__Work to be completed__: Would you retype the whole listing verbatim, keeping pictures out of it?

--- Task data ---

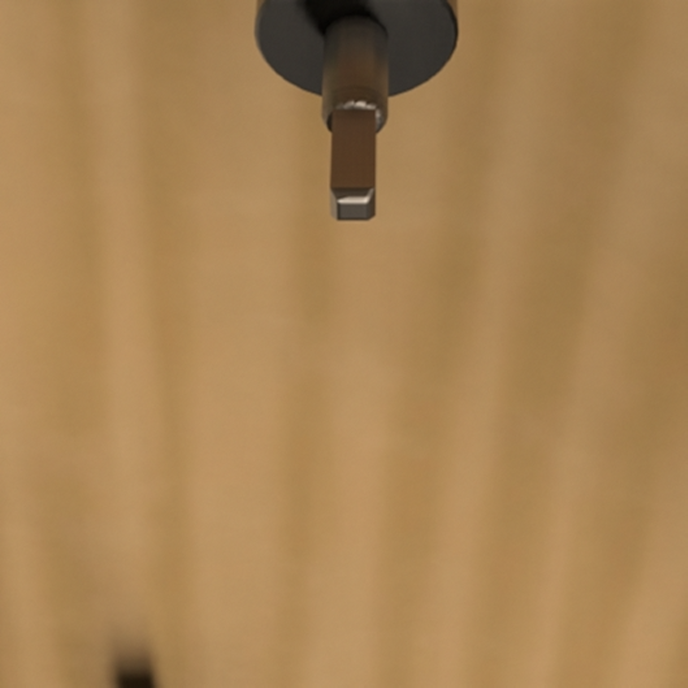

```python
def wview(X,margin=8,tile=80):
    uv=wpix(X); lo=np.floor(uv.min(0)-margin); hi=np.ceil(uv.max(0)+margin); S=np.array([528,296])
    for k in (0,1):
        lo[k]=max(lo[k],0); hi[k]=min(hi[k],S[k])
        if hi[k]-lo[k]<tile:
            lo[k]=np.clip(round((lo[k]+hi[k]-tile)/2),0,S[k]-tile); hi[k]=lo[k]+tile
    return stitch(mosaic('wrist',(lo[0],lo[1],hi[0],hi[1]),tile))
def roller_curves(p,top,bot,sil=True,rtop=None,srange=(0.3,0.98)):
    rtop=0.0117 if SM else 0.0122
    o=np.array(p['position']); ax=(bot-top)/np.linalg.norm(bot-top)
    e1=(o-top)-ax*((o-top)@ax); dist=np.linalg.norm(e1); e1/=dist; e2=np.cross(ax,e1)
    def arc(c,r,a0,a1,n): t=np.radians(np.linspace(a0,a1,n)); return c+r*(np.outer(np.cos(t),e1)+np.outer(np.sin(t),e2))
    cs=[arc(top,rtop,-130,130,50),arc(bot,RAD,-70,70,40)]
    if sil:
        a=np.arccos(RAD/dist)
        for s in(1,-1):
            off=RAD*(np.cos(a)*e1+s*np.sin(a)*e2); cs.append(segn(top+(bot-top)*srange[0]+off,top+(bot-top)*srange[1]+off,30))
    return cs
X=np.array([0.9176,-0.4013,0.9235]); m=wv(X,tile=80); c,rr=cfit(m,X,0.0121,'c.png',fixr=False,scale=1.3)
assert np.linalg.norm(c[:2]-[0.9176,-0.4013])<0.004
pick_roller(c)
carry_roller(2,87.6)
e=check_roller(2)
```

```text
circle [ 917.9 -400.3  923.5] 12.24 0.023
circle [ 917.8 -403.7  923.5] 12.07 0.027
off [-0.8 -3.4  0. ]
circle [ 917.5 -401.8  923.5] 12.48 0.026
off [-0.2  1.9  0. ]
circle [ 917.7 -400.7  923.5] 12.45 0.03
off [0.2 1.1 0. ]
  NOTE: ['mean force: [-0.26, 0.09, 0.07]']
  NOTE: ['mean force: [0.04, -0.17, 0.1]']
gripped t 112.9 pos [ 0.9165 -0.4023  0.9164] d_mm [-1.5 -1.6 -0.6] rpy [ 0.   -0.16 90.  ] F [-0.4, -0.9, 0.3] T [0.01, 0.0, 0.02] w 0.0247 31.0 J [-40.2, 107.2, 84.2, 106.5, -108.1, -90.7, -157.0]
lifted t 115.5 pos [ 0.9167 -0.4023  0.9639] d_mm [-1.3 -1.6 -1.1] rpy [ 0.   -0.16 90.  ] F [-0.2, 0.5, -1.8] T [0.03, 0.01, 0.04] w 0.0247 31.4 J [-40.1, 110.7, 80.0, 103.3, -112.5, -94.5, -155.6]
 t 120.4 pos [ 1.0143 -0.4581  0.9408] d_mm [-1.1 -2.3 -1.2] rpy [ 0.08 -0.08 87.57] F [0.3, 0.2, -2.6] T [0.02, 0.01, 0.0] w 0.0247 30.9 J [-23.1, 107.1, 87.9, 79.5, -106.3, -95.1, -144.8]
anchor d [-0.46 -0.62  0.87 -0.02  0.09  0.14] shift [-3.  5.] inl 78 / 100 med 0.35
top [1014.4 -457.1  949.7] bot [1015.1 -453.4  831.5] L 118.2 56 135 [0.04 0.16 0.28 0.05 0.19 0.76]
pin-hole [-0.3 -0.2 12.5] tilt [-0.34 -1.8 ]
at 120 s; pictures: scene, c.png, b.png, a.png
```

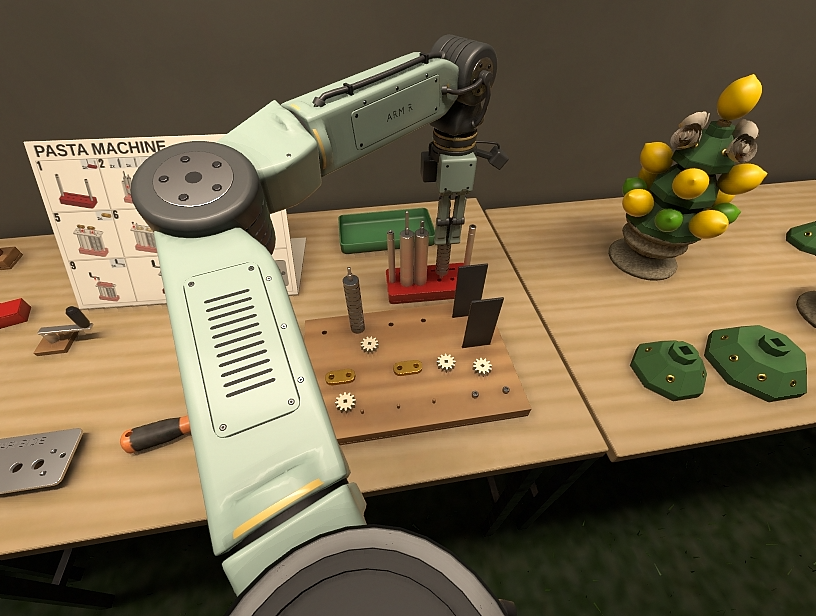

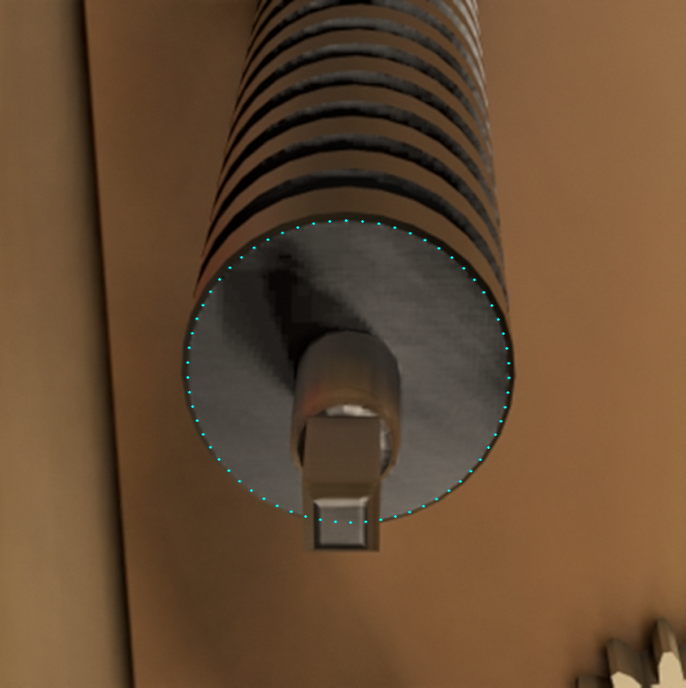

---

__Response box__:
```python
def wview(X,margin=8,tile=80):
    uv=wpix(X); lo=np.floor(uv.min(0)-margin); hi=np.ceil(uv.max(0)+margin); S=np.array([528,296])
    for k in (0,1):
        lo[k]=max(lo[k],0); hi[k]=min(hi[k],S[k])
        if hi[k]-lo[k]<tile:
            lo[k]=np.clip(round((lo[k]+hi[k]-tile)/2),0,S[k]-tile); hi[k]=lo[k]+tile
    return stitch(mosaic('wrist',(lo[0],lo[1],hi[0],hi[1]),tile))
def roller_curves(p,top,bot,sil=True,rtop=None,srange=(0.3,0.98)):
    rtop=0.0117 if SM else 0.0122
    o=np.array(p['position']); ax=(bot-top)/np.linalg.norm(bot-top)
    e1=(o-top)-ax*((o-top)@ax); dist=np.linalg.norm(e1); e1/=dist; e2=np.cross(ax,e1)
    def arc(c,r,a0,a1,n): t=np.radians(np.linspace(a0,a1,n)); return c+r*(np.outer(np.cos(t),e1)+np.outer(np.sin(t),e2))
    cs=[arc(top,rtop,-130,130,50),arc(bot,RAD,-70,70,40)]
    if sil:
        a=np.arccos(RAD/dist)
        for s in(1,-1):
            off=RAD*(np.cos(a)*e1+s*np.sin(a)*e2); cs.append(segn(top+(bot-top)*srange[0]+off,top+(bot-top)*srange[1]+off,30))
    return cs
X=np.array([0.9176,-0.4013,0.9235]); m=wv(X,tile=80); c,rr=cfit(m,X,0.0121,'c.png',fixr=False,scale=1.3)
assert np.linalg.norm(c[:2]-[0.9176,-0.4013])<0.004
pick_roller(c)
carry_roller(2,87.6)
e=check_roller(2)
```

```text
circle [ 917.9 -400.3  923.5] 12.24 0.023
circle [ 917.8 -403.7  923.5] 12.07 0.027
off [-0.8 -3.4  0. ]
circle [ 917.5 -401.8  923.5] 12.48 0.026
off [-0.2  1.9  0. ]
circle [ 917.7 -400.7  923.5] 12.45 0.03
off [0.2 1.1 0. ]
  NOTE: ['mean force: [-0.26, 0.09, 0.07]']
  NOTE: ['mean force: [0.04, -0.17, 0.1]']
gripped t 112.9 pos [ 0.9165 -0.4023  0.9164] d_mm [-1.5 -1.6 -0.6] rpy [ 0.   -0.16 90.  ] F [-0.4, -0.9, 0.3] T [0.01, 0.0, 0.02] w 0.0247 31.0 J [-40.2, 107.2, 84.2, 106.5, -108.1, -90.7, -157.0]
lifted t 115.5 pos [ 0.9167 -0.4023  0.9639] d_mm [-1.3 -1.6 -1.1] rpy [ 0.   -0.16 90.  ] F [-0.2, 0.5, -1.8] T [0.03, 0.01, 0.04] w 0.0247 31.4 J [-40.1, 110.7, 80.0, 103.3, -112.5, -94.5, -155.6]
 t 120.4 pos [ 1.0143 -0.4581  0.9408] d_mm [-1.1 -2.3 -1.2] rpy [ 0.08 -0.08 87.57] F [0.3, 0.2, -2.6] T [0.02, 0.01, 0.0] w 0.0247 30.9 J [-23.1, 107.1, 87.9, 79.5, -106.3, -95.1, -144.8]
anchor d [-0.46 -0.62  0.87 -0.02  0.09  0.14] shift [-3.  5.] inl 78 / 100 med 0.35
top [1014.4 -457.1  949.7] bot [1015.1 -453.4  831.5] L 118.2 56 135 [0.04 0.16 0.28 0.05 0.19 0.76]
pin-hole [-0.3 -0.2 12.5] tilt [-0.34 -1.8 ]
at 120 s; pictures: scene, c.png, b.png, a.png
```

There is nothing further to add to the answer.